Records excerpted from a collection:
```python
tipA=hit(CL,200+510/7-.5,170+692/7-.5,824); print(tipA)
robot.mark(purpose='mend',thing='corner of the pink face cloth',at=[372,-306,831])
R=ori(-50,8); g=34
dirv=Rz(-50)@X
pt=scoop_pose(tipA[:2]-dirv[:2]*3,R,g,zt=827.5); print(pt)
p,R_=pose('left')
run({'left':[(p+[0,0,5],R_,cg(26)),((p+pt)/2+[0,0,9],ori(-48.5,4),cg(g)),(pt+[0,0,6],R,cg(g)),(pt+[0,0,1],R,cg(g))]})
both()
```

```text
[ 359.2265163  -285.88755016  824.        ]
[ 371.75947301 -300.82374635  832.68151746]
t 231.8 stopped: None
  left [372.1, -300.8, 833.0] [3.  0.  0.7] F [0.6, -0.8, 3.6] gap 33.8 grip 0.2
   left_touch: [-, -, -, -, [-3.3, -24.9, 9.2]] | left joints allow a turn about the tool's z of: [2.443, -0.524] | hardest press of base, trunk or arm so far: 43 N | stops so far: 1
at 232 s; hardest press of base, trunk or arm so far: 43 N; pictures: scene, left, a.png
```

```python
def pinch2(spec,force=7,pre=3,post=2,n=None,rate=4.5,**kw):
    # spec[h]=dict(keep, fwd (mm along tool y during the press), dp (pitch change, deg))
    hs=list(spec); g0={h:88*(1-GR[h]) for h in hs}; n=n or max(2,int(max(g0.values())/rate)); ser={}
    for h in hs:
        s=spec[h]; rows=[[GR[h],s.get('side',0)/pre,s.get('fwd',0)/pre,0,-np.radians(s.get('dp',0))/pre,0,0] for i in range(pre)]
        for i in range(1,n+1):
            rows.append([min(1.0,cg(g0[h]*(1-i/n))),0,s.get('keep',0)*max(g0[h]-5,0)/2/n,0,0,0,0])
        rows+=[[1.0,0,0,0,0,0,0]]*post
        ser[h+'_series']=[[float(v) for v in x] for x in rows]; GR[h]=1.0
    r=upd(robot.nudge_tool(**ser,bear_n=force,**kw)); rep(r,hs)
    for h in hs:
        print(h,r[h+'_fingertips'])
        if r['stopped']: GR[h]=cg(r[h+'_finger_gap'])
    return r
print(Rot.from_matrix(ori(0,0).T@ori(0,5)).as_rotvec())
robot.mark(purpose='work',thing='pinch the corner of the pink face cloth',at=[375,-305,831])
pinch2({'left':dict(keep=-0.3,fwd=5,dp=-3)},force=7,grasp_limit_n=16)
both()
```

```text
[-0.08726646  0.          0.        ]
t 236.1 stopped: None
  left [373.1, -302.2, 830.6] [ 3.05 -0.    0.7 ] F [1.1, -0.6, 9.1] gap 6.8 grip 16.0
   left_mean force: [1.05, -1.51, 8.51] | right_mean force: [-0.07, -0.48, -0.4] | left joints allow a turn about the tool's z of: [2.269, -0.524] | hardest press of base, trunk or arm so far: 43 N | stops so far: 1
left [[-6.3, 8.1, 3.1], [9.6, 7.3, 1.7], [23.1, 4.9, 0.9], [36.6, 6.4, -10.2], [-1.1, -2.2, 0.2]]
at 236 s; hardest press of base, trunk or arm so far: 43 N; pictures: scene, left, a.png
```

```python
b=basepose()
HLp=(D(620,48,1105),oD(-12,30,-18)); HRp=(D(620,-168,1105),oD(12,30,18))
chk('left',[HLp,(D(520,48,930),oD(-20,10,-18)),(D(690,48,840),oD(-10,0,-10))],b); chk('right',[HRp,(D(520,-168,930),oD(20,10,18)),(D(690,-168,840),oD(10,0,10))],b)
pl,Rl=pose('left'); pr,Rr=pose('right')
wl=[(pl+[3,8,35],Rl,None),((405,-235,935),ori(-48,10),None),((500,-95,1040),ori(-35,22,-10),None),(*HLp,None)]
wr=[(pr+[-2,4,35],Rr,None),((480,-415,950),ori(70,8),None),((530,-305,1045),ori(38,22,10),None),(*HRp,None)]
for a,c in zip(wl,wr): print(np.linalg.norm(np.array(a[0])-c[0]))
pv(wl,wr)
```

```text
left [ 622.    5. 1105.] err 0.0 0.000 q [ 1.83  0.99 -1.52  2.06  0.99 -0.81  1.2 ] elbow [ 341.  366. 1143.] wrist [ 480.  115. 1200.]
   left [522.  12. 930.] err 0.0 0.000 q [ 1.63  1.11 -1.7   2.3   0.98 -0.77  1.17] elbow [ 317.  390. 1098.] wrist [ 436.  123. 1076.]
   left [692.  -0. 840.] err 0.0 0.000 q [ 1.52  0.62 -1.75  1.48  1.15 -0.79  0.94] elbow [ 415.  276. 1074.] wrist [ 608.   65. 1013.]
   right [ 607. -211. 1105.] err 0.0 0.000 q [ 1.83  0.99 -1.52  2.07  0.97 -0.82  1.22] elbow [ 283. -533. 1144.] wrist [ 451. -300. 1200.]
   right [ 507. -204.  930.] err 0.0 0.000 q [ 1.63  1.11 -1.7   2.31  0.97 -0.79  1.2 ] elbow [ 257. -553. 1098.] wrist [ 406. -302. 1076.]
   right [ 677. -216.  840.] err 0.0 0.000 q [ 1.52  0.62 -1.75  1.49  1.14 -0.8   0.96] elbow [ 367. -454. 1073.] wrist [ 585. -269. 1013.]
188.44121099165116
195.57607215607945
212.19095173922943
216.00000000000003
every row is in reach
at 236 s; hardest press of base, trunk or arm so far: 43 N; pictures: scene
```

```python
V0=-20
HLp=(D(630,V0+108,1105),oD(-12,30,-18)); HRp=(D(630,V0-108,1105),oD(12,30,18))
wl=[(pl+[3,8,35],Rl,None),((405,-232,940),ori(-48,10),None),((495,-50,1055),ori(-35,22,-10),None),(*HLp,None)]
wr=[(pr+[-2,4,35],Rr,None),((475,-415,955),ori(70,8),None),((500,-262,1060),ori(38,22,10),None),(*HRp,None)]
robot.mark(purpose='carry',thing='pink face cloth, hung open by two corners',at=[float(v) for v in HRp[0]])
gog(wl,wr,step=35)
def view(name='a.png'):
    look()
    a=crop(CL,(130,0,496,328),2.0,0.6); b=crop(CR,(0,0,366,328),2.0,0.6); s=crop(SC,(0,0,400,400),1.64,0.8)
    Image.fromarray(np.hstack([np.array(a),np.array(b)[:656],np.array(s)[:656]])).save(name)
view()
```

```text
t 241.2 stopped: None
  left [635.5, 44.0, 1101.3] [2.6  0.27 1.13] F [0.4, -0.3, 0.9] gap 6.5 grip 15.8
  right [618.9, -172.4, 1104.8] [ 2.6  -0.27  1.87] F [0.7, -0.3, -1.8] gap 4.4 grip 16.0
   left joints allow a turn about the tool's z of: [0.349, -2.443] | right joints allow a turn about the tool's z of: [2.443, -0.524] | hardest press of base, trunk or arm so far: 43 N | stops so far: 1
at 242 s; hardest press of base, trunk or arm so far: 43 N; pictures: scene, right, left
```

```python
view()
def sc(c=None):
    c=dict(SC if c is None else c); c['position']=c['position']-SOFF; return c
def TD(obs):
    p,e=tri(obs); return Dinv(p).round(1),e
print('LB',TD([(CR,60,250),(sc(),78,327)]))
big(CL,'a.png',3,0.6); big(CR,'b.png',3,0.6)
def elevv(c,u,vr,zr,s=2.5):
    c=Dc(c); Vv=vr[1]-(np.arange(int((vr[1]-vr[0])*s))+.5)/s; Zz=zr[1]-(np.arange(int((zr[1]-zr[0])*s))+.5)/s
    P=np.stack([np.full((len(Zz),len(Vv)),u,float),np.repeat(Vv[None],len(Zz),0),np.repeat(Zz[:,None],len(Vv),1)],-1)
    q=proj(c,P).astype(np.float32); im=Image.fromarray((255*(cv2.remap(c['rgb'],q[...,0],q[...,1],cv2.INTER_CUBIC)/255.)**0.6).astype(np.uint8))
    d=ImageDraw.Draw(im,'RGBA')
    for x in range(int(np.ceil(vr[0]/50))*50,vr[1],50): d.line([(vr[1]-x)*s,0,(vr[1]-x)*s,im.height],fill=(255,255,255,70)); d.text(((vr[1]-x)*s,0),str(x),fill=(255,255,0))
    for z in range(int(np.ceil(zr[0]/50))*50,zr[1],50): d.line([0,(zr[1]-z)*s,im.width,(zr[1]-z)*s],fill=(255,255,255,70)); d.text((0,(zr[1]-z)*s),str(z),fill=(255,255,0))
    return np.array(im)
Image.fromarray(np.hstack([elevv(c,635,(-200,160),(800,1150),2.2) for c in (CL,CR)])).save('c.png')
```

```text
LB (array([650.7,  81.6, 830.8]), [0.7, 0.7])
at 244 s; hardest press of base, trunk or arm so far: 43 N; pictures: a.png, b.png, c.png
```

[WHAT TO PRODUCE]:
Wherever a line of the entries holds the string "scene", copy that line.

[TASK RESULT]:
at 232 s; hardest press of base, trunk or arm so far: 43 N; pictures: scene, left, a.png
at 236 s; hardest press of base, trunk or arm so far: 43 N; pictures: scene, left, a.png
at 236 s; hardest press of base, trunk or arm so far: 43 N; pictures: scene
at 242 s; hardest press of base, trunk or arm so far: 43 N; pictures: scene, right, left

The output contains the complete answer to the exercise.